Contemning The Law!
How The Cop Laxman Zaman Got Away With Bigamy!!

©P.J. Mascarenhas, Bombay. Monday, 1st December 2003.

References:
http://www.chalomumbai.com/news/city/2003/may/53906.htm
http://www.chalomumbai.com/news/city/2003/may/53916.htm
http://www.chalomumbai.com/news/city/2003/may/54134.htm
http://www.chalomumbai.com/news/city/2003/may/54138.htm
http://www.chalomumbai.com/news/city/2003/october/65520.htm
http://www.expressindia.com/fullstory.php?newsid=26391
http://www.rediff.com/news/2003/oct/06fird.htm
http://www.rediff.com/news/2003/may/30mum.htm

Recently, Namdeo, the man who briefly paralyzed Bombay by holding his fellow guards at the airport hostage after murdering his superior, was once again in the news.

On an appeal by the government of Maharashtra, his bail has been cancelled. Delivering its decision, the Bombay High Court said that since Namdeo's crime was heinous, it would send a wrong message to society to let him out on bail.
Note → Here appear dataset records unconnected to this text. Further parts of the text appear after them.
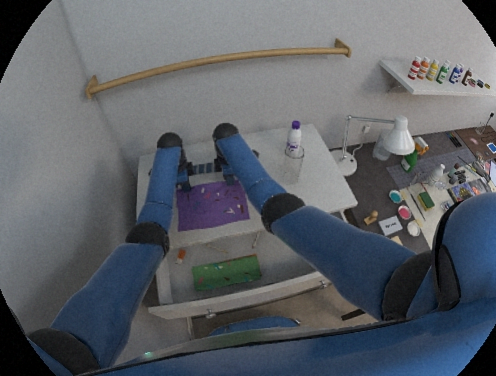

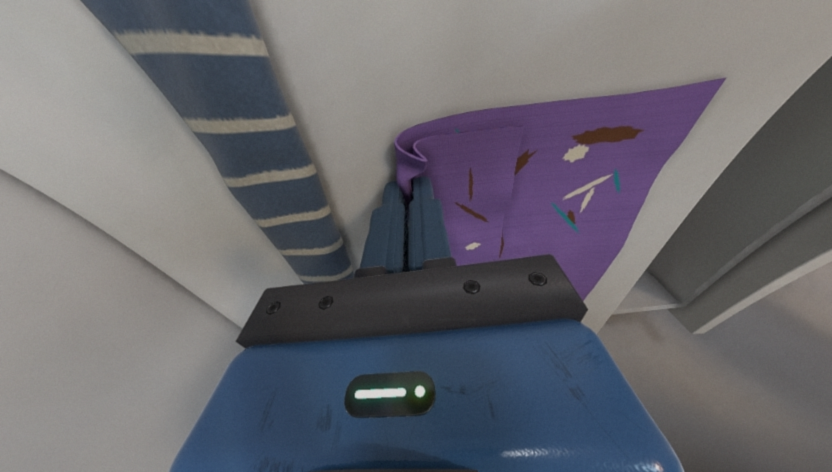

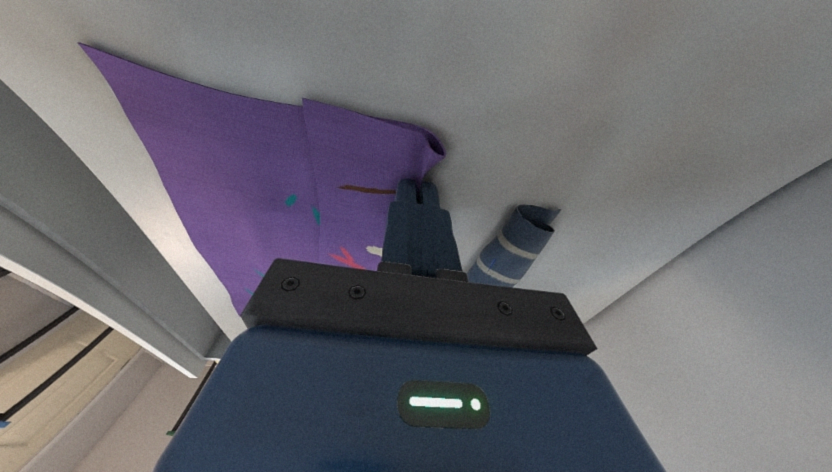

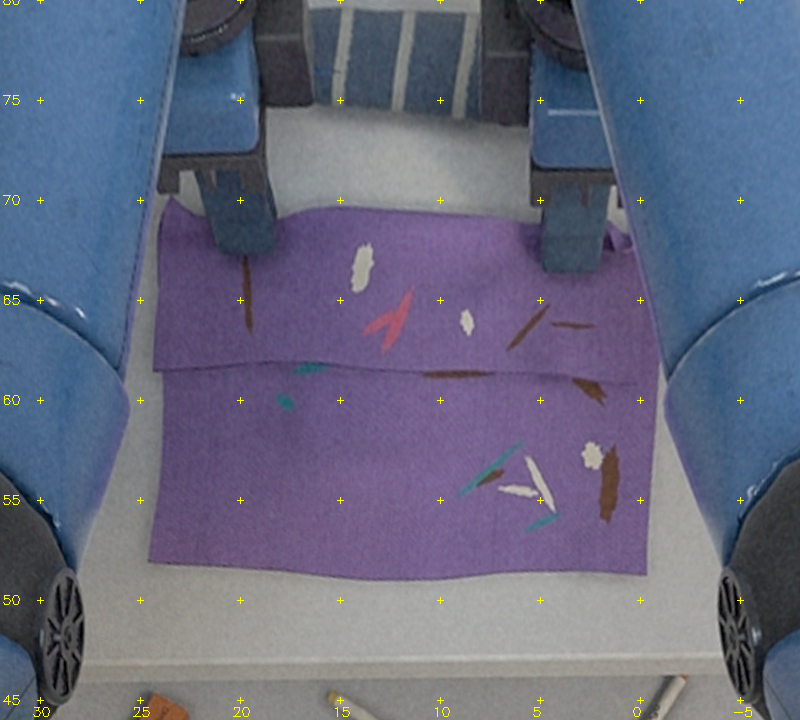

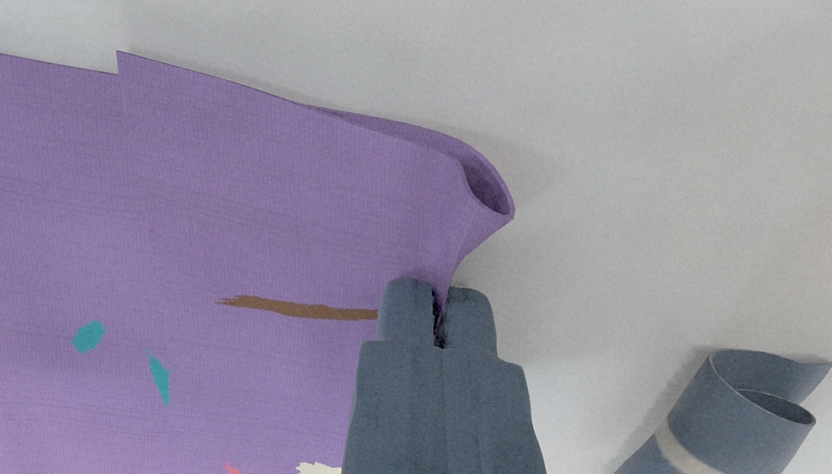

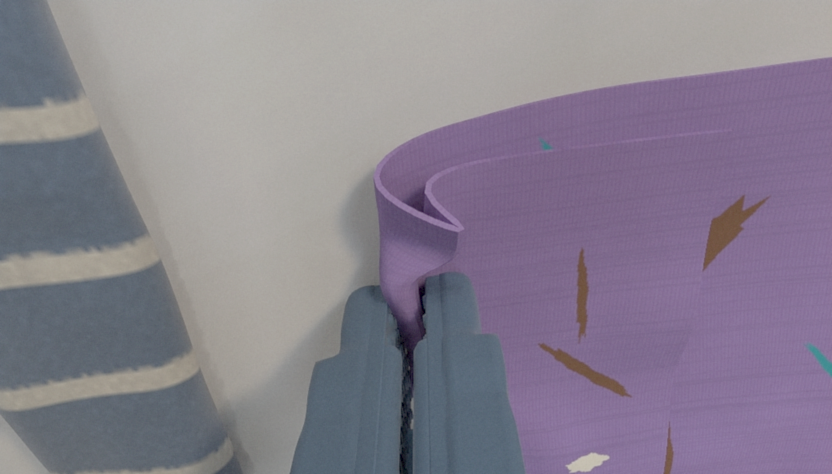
Namdeo has refused to surrender himself and has gone underground. His advocate says that he was told that Namdeo wanted to go to Delhi to appeal in the Indian Supreme Court. I wish him well. It is extremely doubtful that he will get a different response there...
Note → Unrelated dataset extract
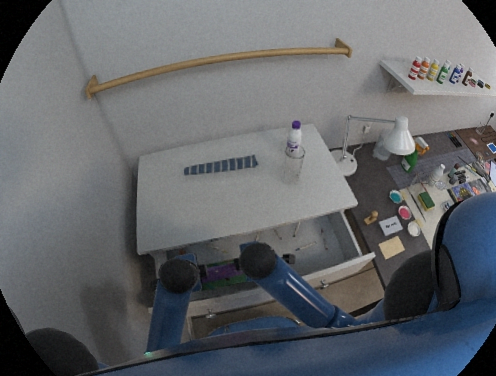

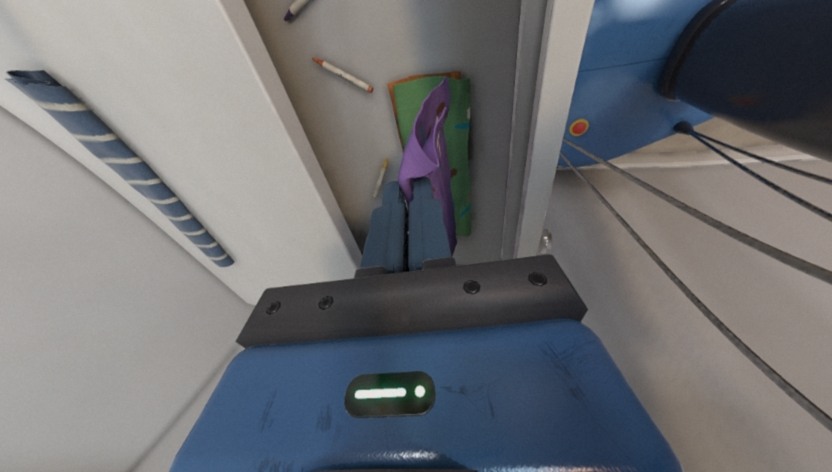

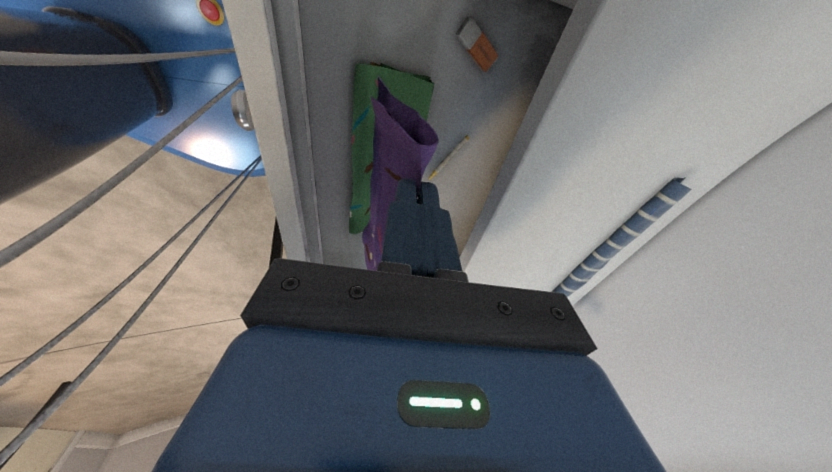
I may be a dumb layman, but I always believed that the basic precept of law is that an accused is innocent until proven guilty. However, here the Bombay High Court seems to believe that Zaman is guilty, even before any court has applied its mind to the case and arrived at a due conclusion. That is not justice — that is prejudice.

Again, it is my understanding that arrest and custody are to be used only to restrict a person from committing harm or doing wrong, or to interrogate an uncooperative suspect or witness — not as a form of punishment in itself.

It is evident that, the episode being finished, Namdeo poses a threat to no one. He is far from being a professional criminal, a psychopath who goes on rampages and routinely takes hostages...

And if a court believes that there is a danger of him becoming a psychopath, then have him incarcerated for evalutation and treatment, not for punishment!

The Bombay Police have already subjected Namdeo to psychological tests, and the doctors have certified him to be normal.

But in India, police and magistrates routinely resort to arrest of persons accused in a complaint merely as a form of punishment rather than a legitimate effort to arrest wrongdoing. This is abuse of the law, and a crime in itself!

And yet, it seems, that that same sloppy, criminal thinking has reached to the benches of the Bombay High Court. Not only will the High Court prejudge Namdeo, it will also pre-punish him, even before and without a guilty verdict!

Bravo for India! Bravo for the billion or so who are so fortunate to be at the tender mercies of such sloppy minds!

If the Bombay High Court had applied its mind even a little, it would have seen, not a monster, but a man which any sane society would recognize as a hero.

It would have seen that the system is contemptuous of workers and mistreats them. It would have seen that the system is intolerable. It would have seen that Namdeo was inevitable. It would have recognized the attenuating circumstances in Namdeo's case and that his case is a warning, a wakeup call for the system to reform itself before things go even worse.

But no. What "milords" can see is someone daring to buck the system, some one who shortcircuited the system Alexander's way — by cutting the Gordian Knot. And "milords" can only disapprove.

Well, I have news for "milords": The people of India are seething and boiling. It will only take a spark for an explosion.

Many before me have been warning of the danger, of the building resentments. Many before me have been warning of the danger of the coming explosion.

Let me warn once again: We could potentially have a blow-up worse than the French Revolution or the Russian Revolution... Wake up and smell the smoldering fires... before you end up at the guillotines!
©P.J. Mascarenhas, Bombay. Monday, 1st December 2003.